唯一普段と違うところは、カラスのにおいが体についてしまっていること。
「…そうかぁ、吐き出してくれたんだ…」
彼女はほっとしたかのような顔をし、耳をぴくぴくと動かす。
一つ深呼吸をして、肺の中の空気を入れ替える。
それが済むと、路地裏を見渡して、歩き出していく。
太陽の光があまり差し込まなくて、昼でも薄暗い路地裏。
昔は怖がっていたが、今は慣れてしまってそうでもない。
物思いにふけりつつ、何となく歩いていると…。
「キャッ!」
いきなり、柔らかくて柔軟なものにぶつかった。
恐る恐る目を開けて、ぶつかったものを確認する。
視界に映ったのは、緑色の体を持つ、巨体を持ったカエル。
カエルはぎょろりと彼女を見ては、こう語った。
「俺にぶつかってくるなんて…お前も警戒心が薄いねぇ」
すると、いきなりカエルはぬるんっと長い舌を口から出し、ウサギの体に巻きつける。
「な、何するんですか…!やめてください!」
ヌルヌルとした感触の舌に捕まってしまい、かなり嫌がっている様子。
カエルはウサギの様子を楽しむかのようににやけて、いったんウサギを解放した。
「えっ…?」
呆気にとられているウサギを、再び自慢の舌でひょいと持ち上げる。
そのまま大口を開け、獲物を待ち構えているかのように、怪しく動く喉を見せつけた。
「や、やめ…」
ウサギは恐怖のあまりに声が押し殺されたかのようになり、体が震え始める。
コンクリートの上にはぼたぼたとカエルの舌から流れ出る唾液が、斑点模様を描き出している。
そのまま彼女の体をカエルは口内に収めてしまおうと、舌をグイッと動かす。
長い舌が口内に収まっていき、その先に捕えられているウサギも一緒に口内に吸い込まれていく。

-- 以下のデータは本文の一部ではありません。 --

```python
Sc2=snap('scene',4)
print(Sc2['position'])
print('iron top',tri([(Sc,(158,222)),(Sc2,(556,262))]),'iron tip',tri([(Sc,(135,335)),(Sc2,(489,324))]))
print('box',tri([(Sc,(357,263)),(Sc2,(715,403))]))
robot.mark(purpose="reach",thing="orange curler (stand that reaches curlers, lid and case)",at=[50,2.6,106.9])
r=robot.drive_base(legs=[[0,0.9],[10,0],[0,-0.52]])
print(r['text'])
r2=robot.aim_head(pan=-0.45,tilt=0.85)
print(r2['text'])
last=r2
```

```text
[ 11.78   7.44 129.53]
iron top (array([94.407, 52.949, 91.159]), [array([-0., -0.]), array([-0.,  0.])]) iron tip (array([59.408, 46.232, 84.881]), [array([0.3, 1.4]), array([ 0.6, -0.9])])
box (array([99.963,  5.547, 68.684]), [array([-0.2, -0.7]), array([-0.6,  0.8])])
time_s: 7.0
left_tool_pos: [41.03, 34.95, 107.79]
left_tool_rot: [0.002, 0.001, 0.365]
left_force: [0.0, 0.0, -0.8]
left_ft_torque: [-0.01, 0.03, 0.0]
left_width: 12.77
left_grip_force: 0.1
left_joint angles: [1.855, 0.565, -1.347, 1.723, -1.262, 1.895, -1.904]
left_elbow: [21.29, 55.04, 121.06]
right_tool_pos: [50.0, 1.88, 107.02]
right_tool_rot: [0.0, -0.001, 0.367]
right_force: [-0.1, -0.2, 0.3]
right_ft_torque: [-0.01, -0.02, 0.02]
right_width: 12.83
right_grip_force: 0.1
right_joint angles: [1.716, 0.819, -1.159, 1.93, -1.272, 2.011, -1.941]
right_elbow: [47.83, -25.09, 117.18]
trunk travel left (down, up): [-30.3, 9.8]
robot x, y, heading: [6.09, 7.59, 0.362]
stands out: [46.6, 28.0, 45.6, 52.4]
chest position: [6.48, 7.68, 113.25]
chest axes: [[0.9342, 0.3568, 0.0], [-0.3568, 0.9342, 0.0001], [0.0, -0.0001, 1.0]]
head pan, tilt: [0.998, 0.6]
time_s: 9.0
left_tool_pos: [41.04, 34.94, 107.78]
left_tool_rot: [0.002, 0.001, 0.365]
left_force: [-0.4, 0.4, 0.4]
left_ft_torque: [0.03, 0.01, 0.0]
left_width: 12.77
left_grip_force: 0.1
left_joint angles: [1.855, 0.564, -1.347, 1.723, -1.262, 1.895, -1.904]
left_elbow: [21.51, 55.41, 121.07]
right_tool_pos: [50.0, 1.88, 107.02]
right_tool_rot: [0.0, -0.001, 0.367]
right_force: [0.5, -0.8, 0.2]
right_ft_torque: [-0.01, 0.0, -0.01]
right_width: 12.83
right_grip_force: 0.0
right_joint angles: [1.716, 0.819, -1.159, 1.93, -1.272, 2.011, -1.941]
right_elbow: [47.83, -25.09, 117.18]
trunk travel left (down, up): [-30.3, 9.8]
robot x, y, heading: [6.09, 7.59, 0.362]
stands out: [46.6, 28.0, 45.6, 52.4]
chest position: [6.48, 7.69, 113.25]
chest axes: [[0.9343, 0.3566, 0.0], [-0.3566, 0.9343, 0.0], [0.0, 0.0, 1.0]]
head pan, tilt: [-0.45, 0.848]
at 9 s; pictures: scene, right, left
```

長い舌を口内に収めきり、もういいだろうと思ったカエルは、口をパクン…と閉じて、獲物が逃げられないようにがっちり蓋をする。
口内で舌にとらえられたウサギは、身動き一つとれなくて、窮屈で蒸し暑い空間の中で、舐められる。
カエルの長い舌は、ウサギの体を隙間のないほどに舐めまわし、唾液をその体に塗りつけていく。
体毛は唾液に濡れ、だんだんと重くなっていく。
「んっ…うぅ…」
体が舌の舐め回しを受けるたびに、体力が失われる。
それでも舌の舐め回しは終わることがなく、一時間以上も舌に翻弄された。
「さて、お前の味もわかったことだし…♪」
ご満悦な表情のカエルは、すっかり弱ってしまったウサギを喉の奥に送ると、ゴクリ…!という大きくて生々しい音を辺りに響かせて、喉に膨らみを作った。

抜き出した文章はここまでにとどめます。